The school of the future is a balance between what Salman Khan and his ever-growing and experimenting team has developed, and using our hands in our communities to create the aesthetic and useful, critiquing that, iterating unto that, and reflecting deeply on it, privately and publicly. Even though I have joked about Khan Academy being the go-to education innovation topic, I must say they are doing incredible work and have launched a beta project-building site. I have such hope because everywhere I turn in every city I live in, new models, both for profit and non-profit, in the public and charter and private domains are popping up like wildfire and the community backing these ideas and ideals is simultaneously expanding and shrinking. We must be careful to collect learnings from all these experiments, so we can glean scalable insights, and not forget to work with today’s school, still operating, still building.

As we continue to promote lab-like learning zones where process rules over product, mastery over performance, growth mindset over IQ, and cross-disciplinary design over siloed subjects, we will be fine. As long as the edtech conference go-ers and the design-thinking conference go-ers and the non-conference-go-ers cross-pollinate in the fiber of all the schools of today, we will innovate purposefully.
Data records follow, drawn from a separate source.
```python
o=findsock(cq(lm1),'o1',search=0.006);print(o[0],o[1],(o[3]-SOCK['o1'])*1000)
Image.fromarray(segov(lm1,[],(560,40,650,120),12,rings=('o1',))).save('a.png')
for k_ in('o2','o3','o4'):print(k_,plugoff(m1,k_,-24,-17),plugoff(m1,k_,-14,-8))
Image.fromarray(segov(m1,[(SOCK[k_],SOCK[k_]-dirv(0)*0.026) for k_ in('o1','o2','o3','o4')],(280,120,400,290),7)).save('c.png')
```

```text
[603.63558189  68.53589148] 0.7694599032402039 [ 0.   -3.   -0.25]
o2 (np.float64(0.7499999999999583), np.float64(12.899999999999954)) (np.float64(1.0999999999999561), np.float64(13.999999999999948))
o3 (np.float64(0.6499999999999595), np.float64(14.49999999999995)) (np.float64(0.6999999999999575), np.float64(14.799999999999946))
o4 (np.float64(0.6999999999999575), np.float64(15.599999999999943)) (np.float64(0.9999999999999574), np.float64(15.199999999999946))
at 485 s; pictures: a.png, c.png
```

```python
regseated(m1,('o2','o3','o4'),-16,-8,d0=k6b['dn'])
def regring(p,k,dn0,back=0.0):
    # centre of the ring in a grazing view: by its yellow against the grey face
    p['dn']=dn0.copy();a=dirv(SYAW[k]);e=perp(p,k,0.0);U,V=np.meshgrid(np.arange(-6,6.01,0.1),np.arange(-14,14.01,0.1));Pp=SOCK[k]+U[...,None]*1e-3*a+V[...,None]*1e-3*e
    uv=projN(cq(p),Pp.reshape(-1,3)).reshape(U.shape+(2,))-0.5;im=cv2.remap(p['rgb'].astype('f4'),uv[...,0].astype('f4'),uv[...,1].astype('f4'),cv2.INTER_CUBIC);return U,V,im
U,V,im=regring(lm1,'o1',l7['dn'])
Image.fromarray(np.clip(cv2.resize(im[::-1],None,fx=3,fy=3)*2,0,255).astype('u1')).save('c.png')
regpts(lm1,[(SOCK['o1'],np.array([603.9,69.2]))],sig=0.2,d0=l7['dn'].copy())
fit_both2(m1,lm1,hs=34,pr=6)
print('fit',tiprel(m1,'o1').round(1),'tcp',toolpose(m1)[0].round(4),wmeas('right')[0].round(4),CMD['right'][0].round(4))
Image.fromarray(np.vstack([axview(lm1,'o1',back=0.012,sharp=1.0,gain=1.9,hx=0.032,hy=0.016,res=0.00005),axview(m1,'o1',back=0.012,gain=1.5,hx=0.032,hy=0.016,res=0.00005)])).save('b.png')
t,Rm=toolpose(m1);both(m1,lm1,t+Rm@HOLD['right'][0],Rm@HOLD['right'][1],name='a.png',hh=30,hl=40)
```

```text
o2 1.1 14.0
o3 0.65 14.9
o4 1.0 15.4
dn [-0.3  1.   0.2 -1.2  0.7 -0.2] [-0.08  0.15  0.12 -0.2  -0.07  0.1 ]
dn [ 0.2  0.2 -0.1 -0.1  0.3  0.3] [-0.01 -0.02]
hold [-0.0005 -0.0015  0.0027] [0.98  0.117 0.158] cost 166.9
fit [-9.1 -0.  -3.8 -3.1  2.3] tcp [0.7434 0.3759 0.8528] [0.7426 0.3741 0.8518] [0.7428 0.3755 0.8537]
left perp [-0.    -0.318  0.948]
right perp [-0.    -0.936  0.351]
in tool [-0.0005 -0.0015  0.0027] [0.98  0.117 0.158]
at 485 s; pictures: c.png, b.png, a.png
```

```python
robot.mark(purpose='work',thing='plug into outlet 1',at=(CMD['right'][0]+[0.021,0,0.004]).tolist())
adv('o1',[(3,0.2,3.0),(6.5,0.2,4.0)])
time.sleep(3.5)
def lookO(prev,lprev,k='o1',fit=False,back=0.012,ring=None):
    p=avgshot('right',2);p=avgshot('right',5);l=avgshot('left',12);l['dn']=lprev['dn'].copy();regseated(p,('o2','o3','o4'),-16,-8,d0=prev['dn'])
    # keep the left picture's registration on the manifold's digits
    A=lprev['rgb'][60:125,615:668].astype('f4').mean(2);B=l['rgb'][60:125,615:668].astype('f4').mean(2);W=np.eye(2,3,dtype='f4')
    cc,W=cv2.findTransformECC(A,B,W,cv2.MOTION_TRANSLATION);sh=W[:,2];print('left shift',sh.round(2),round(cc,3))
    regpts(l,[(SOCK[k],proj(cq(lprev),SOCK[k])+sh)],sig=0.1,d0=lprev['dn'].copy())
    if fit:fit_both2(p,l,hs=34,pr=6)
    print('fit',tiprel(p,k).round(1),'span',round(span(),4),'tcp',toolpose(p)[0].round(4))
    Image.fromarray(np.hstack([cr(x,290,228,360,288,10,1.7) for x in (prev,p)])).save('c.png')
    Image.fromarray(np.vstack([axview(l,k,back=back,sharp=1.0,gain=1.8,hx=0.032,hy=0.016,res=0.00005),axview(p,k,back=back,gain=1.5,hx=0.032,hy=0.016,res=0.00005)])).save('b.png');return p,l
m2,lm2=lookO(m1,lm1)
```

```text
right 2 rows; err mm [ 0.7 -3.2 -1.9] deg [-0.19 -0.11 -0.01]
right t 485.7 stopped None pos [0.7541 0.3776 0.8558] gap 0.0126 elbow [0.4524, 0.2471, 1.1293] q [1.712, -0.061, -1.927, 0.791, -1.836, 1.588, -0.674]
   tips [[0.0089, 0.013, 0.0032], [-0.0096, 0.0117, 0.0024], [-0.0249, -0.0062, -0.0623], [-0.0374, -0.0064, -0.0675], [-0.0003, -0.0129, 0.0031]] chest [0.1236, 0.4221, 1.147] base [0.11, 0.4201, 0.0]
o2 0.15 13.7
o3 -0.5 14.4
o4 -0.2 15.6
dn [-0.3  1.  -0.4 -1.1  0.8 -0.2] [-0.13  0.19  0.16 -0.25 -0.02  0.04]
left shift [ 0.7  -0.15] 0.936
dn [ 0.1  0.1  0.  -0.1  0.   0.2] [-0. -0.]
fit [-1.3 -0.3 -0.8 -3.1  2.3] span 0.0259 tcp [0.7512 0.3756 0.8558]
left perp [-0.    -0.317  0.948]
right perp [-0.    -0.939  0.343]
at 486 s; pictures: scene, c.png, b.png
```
As we rethink the role of teachers to give them the creative and loving outlets they desire and rethink the structure of personalized and team driven instruction and coaching, we will push forward.

School is a container of democracy. So why wouldn't we bring together architects, designers, life coaches, engineers, neuroscientists, politicians, parents AND students together to co-create a democratic vision? We can make the education experience that small towns in Italy and micro-cities, like the Sugar Hill project in Harlem, have created into the norm. These are two different examples of how starting with one school can grow an entire community of learners. We can prototype in phenomenal informal spaces that are also imperative community-driving learning centers across the country like The Tech, as a museum model, Project Breaker, as a mobile education by entrepreneurship and design model, and The Beam Center, as a community initiative grown from a camp model. And, we can still test out sharing knowledge with the burgeoning world of online learning and open source materials, like with the recently launched MOOC version of MIT Media Lab's Learning Creative Learning course and with all the lessons up for grabs from the Stanford d.school’s K12 lab resource-laden wiki. And, most importantly, we can take a deep dive into the cultural ecosystem and contextual elements that make up school as we know it because there is great work going on in real time.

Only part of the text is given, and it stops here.